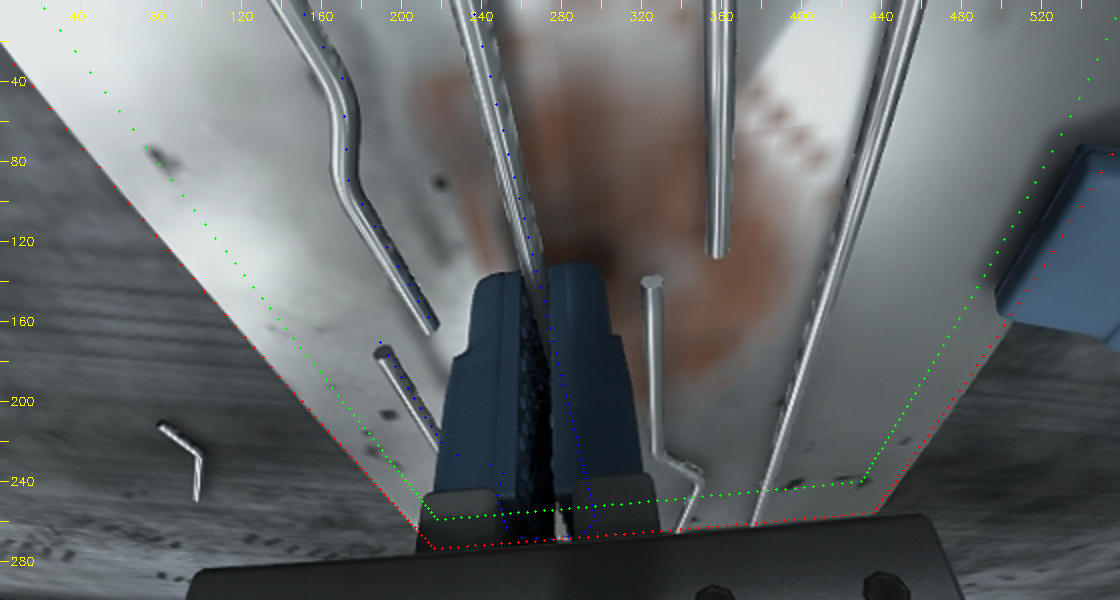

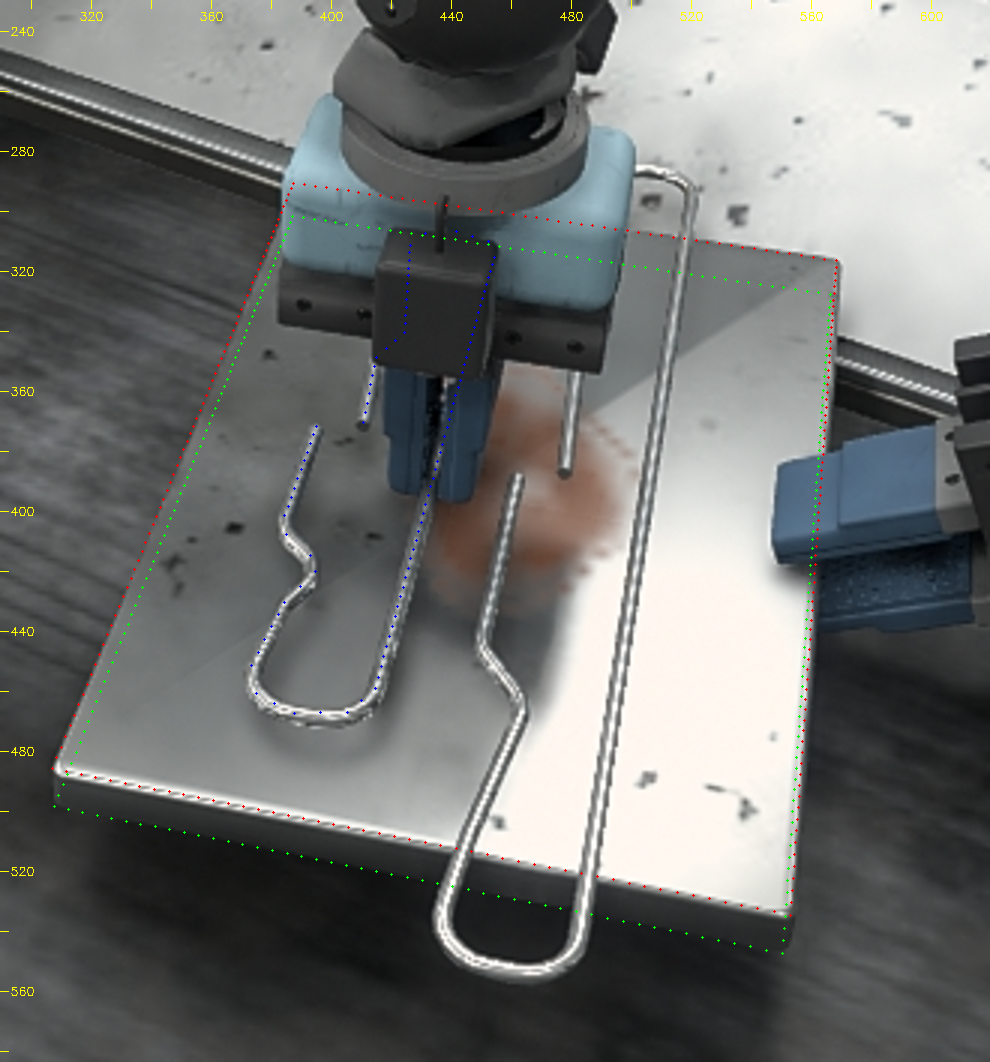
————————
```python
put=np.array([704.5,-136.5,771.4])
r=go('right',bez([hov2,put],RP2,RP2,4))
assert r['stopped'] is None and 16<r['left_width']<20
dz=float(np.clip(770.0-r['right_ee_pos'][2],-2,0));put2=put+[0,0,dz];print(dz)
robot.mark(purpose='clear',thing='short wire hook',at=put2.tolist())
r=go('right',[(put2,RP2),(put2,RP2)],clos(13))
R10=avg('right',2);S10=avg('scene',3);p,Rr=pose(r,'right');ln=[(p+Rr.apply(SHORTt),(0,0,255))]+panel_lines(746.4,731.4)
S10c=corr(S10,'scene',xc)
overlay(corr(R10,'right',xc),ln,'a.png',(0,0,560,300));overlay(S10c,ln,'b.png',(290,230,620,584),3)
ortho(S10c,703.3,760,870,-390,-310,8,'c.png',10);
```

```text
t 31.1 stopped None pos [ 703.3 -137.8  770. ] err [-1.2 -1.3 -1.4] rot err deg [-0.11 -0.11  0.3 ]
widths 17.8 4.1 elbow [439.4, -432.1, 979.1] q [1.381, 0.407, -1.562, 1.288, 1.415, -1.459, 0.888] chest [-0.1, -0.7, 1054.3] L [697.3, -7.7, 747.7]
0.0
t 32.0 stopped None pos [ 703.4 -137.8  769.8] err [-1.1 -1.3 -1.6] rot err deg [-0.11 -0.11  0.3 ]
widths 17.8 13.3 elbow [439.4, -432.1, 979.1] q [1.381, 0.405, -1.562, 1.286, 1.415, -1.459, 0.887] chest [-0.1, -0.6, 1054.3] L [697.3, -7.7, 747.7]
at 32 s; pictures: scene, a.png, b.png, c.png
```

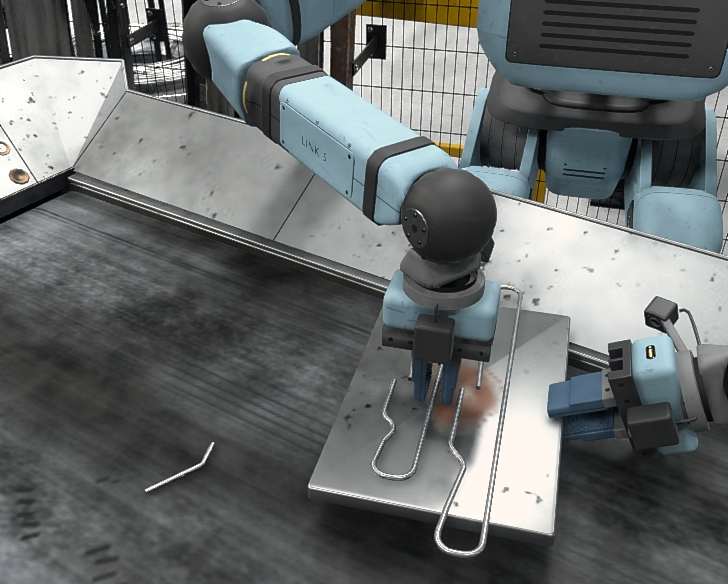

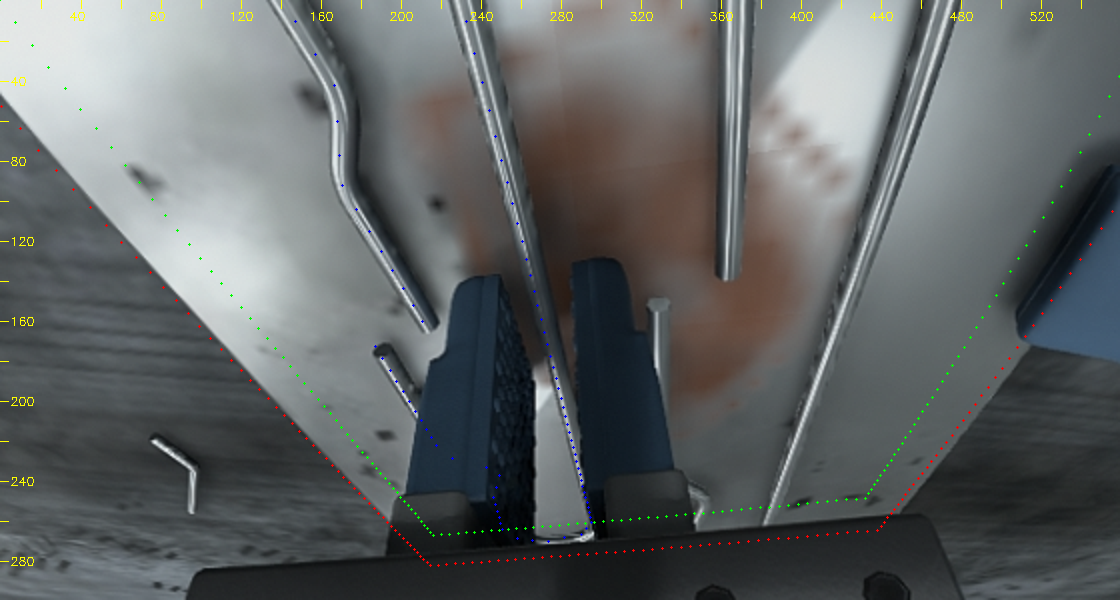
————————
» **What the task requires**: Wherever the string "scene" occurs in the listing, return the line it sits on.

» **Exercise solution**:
R10=avg('right',2);S10=avg('scene',3);p,Rr=pose(r,'right');ln=[(p+Rr.apply(SHORTt),(0,0,255))]+panel_lines(746.4,731.4)
S10c=corr(S10,'scene',xc)
at 32 s; pictures: scene, a.png, b.png, c.png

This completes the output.